第154章 真実(後編)<参>
「ま、待ってくれ!」
炭治郎は慌てて少女に手を伸ばすが、その手は届くことはなく更に視界がゆがんでいく。
「君は、君は一体誰なんだ・・・!?」
炭治郎の声はかき消され、歪んだ世界は再びはっきりと形を作り始めた。
次に映ったのは、葵枝と赤子。時間は経ったようだが、葵枝の顔は少しやつれているようだった。
だがそれでも、愛しい娘を見つめるまなざしは、どこまでも優しいものだった。
その時外から物音が聞こえ、葵枝は視線を動かした。
『どなた?』
そう尋ねると、外からは息をのむ音が聞こえたが、少し間を置いた後声がした。
『すまない。起こしてしまったか?』
それは青い髪の少女の声。葵枝は思わぬ訪問者に目を見開いたが、口元に笑みを浮かべた。

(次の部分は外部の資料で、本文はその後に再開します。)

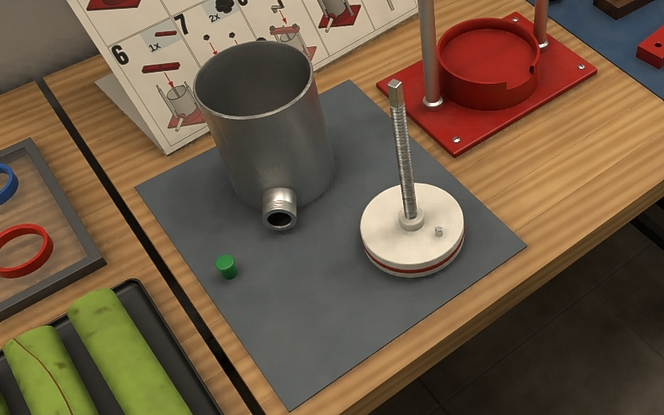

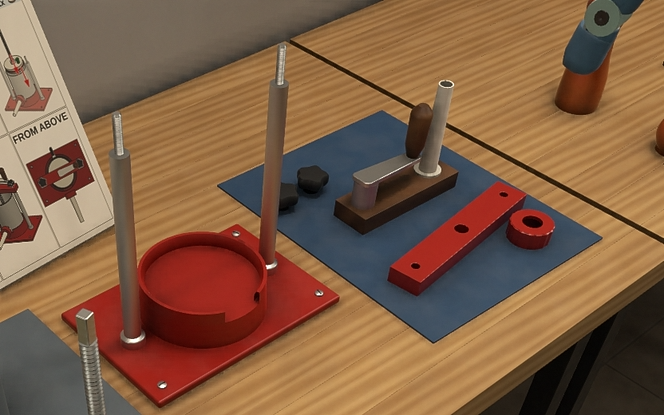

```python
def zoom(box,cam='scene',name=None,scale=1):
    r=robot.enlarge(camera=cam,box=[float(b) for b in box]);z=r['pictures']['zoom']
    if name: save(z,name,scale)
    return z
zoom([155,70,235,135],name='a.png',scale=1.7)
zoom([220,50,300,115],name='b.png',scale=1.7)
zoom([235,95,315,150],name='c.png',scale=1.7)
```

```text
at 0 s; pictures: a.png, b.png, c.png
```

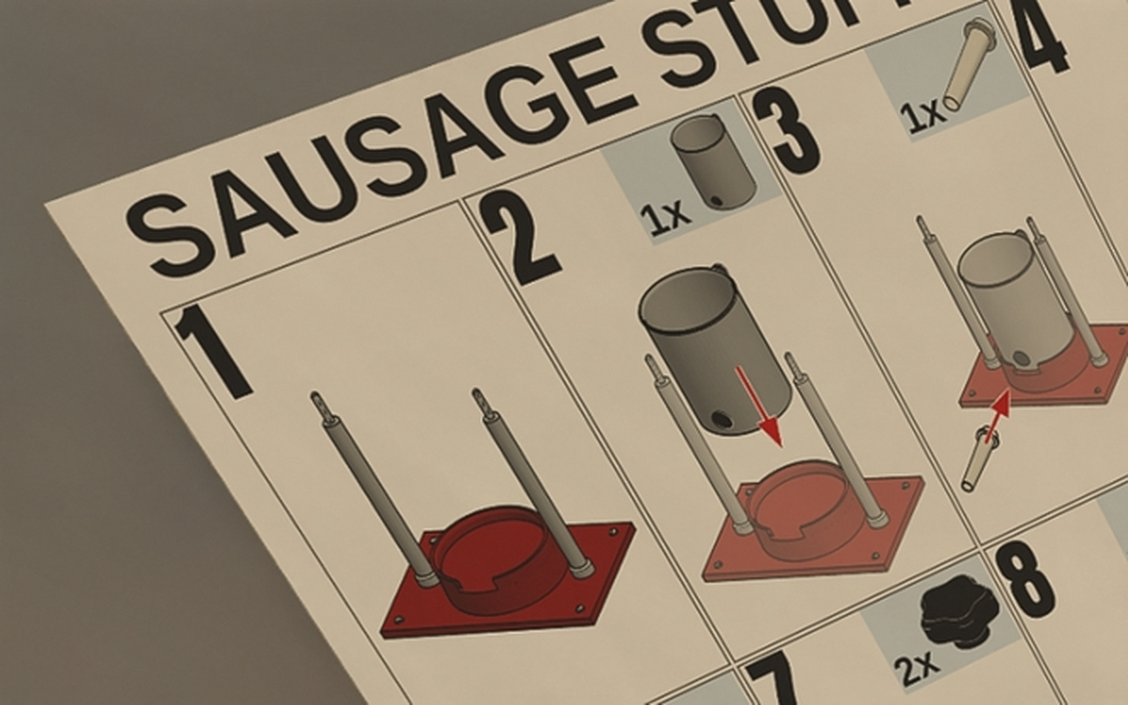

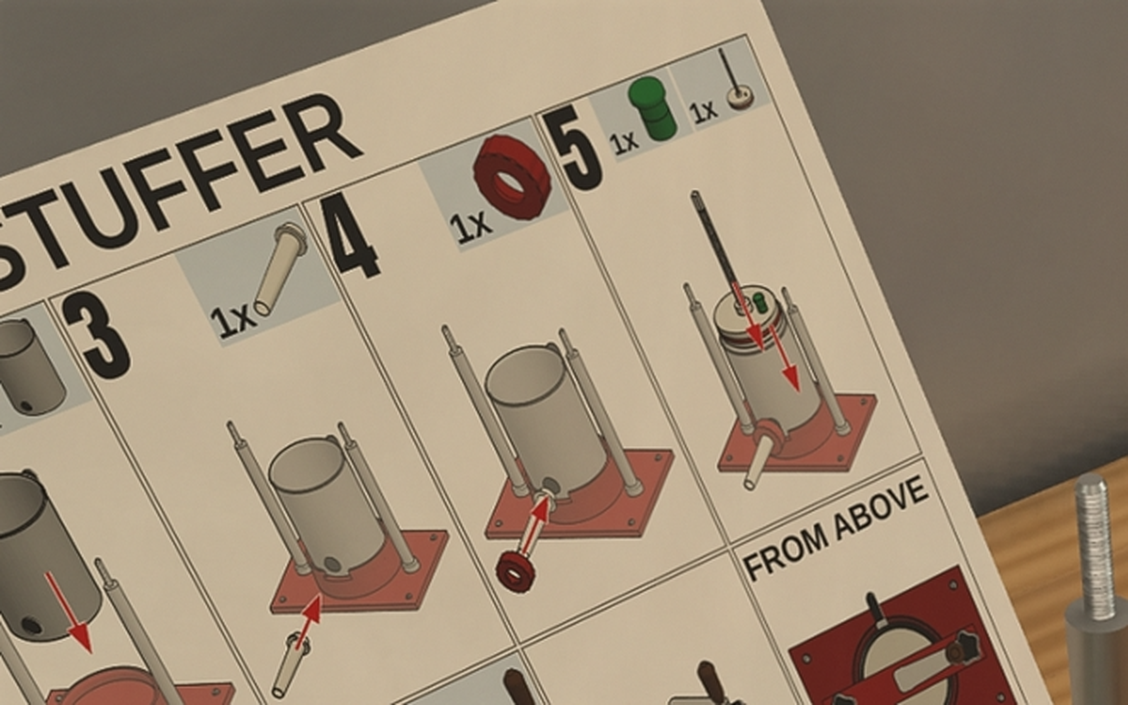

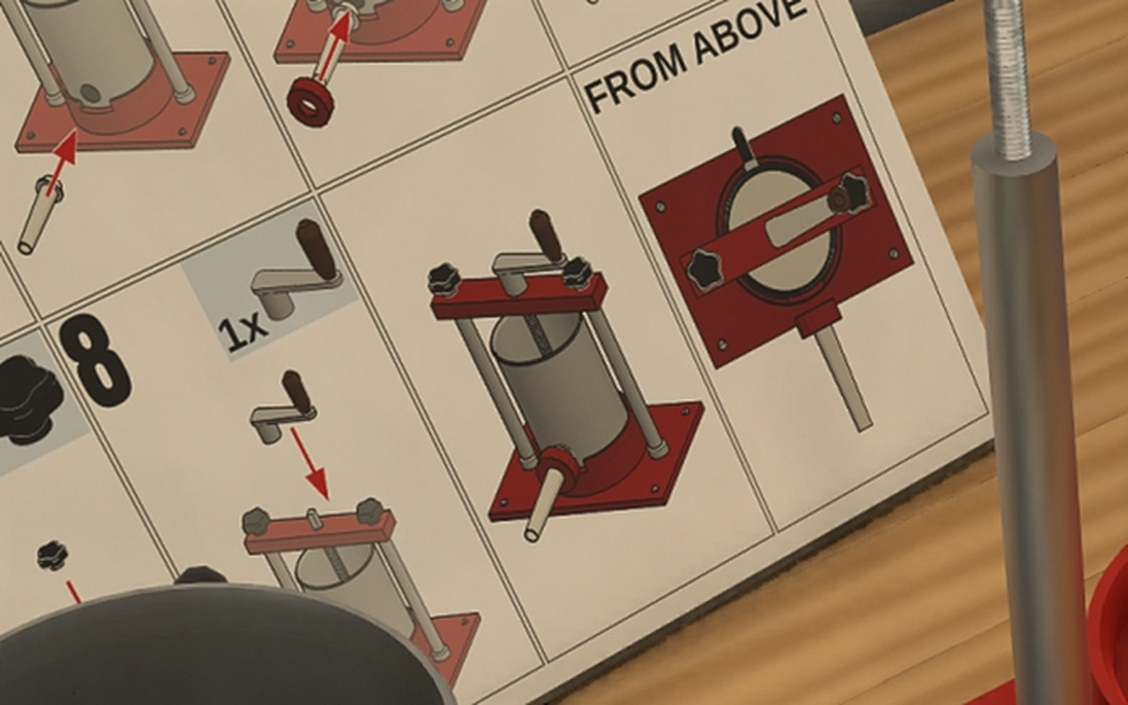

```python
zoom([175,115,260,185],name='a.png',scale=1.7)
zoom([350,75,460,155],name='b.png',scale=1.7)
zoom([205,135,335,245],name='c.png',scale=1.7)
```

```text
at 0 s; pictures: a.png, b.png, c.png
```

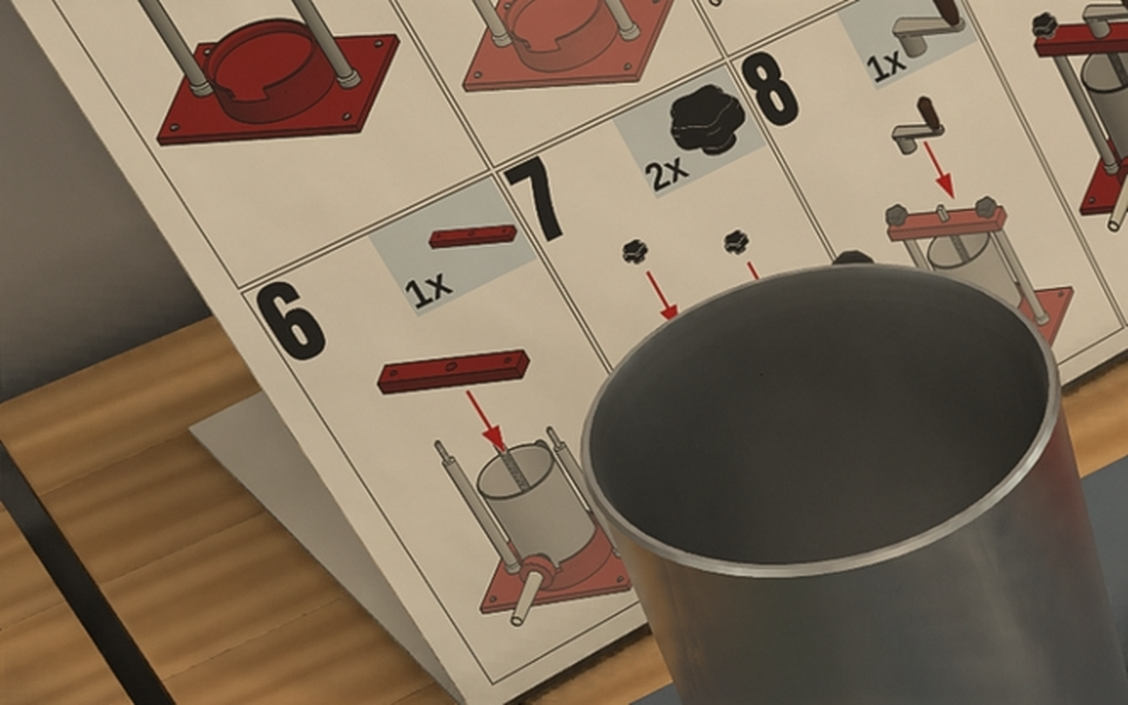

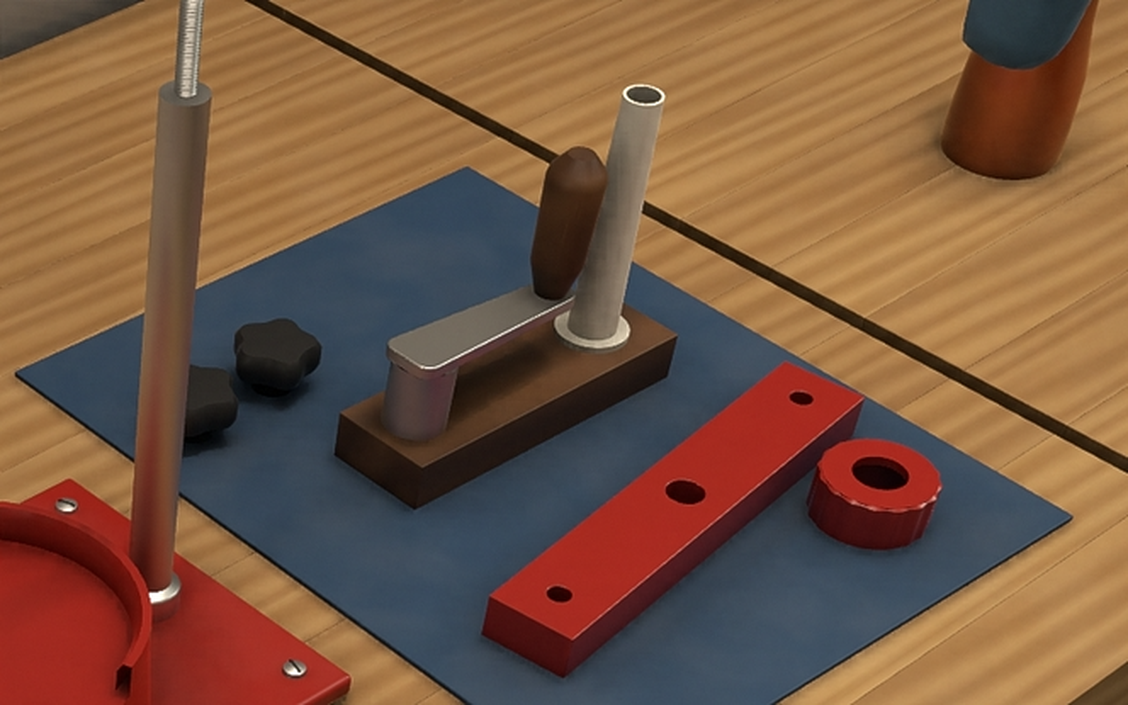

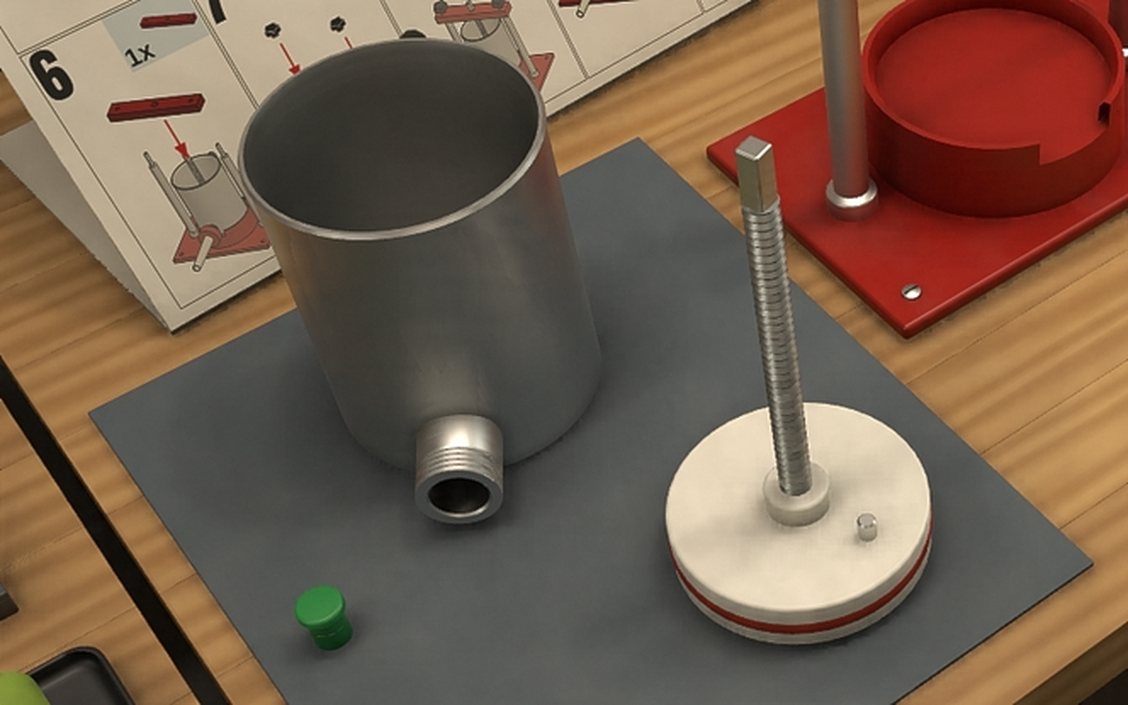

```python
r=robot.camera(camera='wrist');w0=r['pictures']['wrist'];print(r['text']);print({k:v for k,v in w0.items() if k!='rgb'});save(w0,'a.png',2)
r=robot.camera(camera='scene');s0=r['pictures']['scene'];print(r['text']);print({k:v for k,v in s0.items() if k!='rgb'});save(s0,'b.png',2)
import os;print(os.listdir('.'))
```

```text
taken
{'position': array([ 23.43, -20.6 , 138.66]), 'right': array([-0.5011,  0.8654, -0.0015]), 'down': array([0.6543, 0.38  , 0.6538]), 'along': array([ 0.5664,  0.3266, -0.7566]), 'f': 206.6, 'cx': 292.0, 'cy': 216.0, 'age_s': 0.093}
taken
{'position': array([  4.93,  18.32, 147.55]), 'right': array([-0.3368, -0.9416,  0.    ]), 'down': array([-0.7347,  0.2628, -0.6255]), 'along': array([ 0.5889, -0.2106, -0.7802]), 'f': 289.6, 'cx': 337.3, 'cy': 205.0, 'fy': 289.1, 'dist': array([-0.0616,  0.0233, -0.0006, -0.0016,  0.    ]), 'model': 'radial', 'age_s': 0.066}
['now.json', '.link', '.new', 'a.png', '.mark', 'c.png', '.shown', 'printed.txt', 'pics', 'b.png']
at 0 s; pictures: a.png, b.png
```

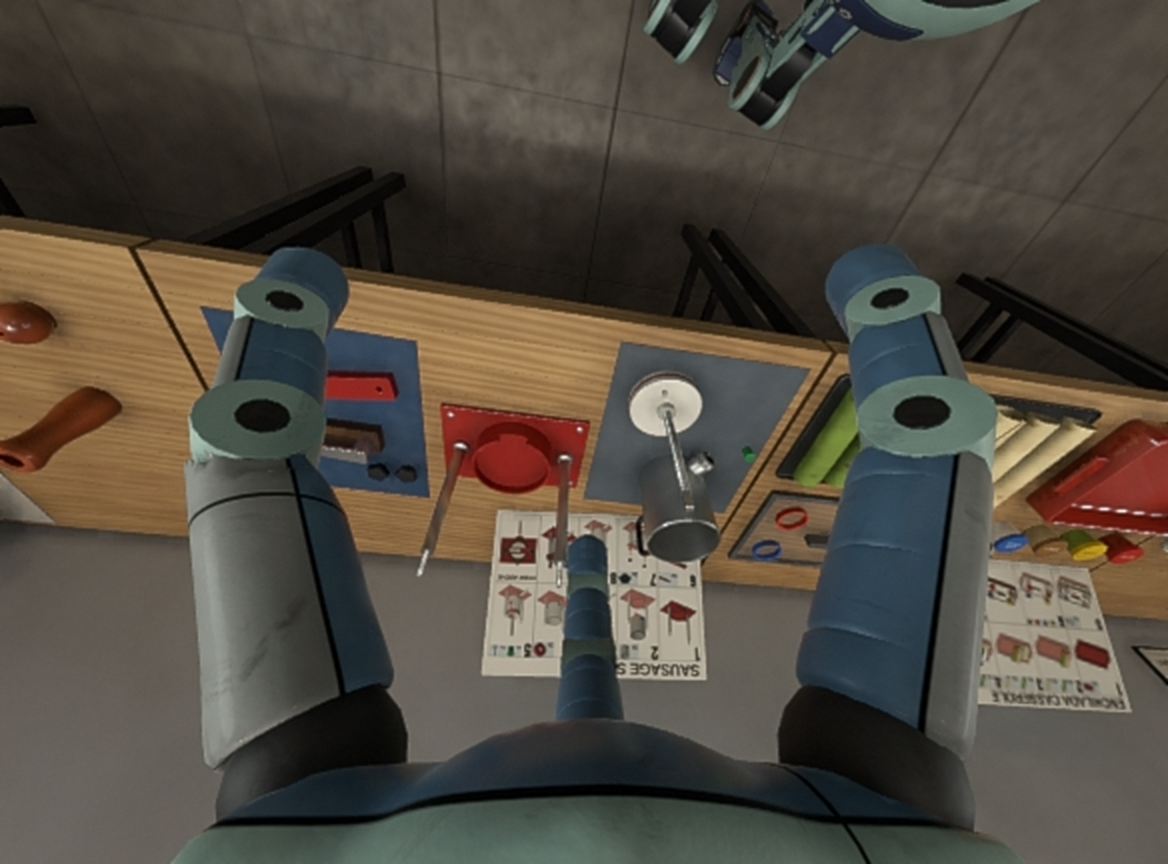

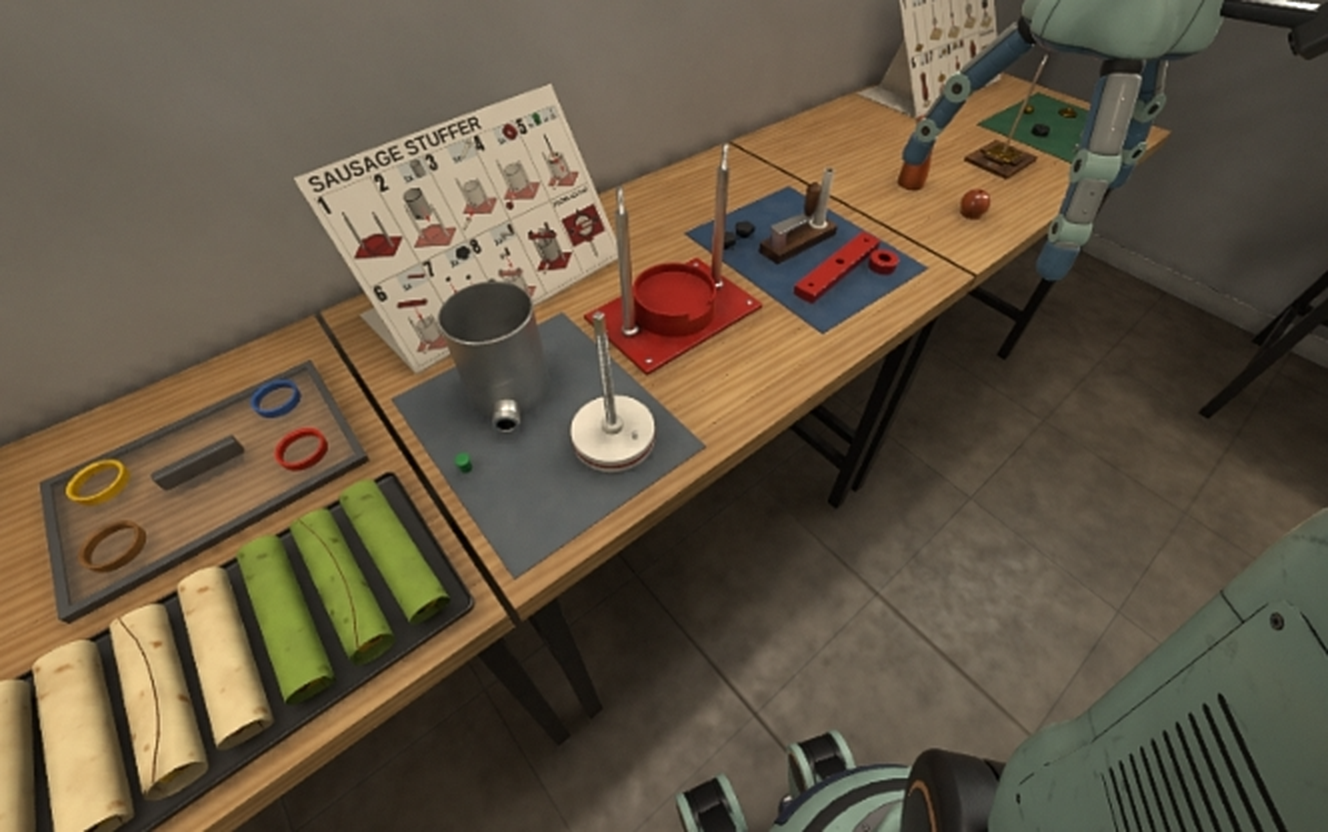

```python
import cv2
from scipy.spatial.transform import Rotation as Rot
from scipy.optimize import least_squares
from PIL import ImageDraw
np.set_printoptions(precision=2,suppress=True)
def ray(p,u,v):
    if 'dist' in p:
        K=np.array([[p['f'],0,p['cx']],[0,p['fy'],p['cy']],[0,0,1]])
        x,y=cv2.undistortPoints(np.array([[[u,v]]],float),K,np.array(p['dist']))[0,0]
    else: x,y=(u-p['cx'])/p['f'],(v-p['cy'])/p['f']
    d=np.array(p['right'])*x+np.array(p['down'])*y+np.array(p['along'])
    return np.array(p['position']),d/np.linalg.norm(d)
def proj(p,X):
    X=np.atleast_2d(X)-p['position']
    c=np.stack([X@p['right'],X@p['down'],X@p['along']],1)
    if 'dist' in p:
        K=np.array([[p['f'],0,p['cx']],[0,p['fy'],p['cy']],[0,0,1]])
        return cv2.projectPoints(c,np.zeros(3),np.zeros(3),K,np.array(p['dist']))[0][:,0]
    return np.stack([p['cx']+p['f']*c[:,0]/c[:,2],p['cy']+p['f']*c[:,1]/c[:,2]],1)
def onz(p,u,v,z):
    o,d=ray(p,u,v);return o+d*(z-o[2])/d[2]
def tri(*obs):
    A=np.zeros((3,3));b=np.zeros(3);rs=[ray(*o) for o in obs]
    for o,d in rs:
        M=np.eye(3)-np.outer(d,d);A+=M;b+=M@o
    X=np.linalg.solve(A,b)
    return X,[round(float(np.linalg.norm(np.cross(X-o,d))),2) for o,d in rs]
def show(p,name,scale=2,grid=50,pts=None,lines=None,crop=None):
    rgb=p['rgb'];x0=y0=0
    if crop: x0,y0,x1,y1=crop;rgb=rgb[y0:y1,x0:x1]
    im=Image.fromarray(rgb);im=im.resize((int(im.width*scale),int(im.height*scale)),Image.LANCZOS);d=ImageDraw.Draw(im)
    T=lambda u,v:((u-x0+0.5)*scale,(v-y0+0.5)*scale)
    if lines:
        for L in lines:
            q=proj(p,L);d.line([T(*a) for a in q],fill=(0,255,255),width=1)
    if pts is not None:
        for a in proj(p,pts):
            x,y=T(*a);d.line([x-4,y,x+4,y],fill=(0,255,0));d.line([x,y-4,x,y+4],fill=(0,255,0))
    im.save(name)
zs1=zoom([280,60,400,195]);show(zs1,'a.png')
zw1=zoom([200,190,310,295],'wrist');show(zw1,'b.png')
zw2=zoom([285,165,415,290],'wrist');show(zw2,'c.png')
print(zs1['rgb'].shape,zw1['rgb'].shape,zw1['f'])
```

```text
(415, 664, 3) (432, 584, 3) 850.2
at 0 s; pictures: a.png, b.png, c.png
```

『大丈夫よ。そんなところにいないで、入ってらっしゃいな』
『・・・いいのか?』
少女の遠慮がちな声に、葵枝は優しく『どうぞ』と答えた。
すっと戸が開き、少女が部屋に入ってきた。やはり炭治郎からは、少女の顔は見えなかった。
『気分はどうだ?出産と言うのは、体力と気力を大幅に消費すると聞いたが・・・』
『そうね。まだ少し怠いけれど、大丈夫よ。ありがとう』
葵枝はそう言って、力なく優しくほほ笑んだ。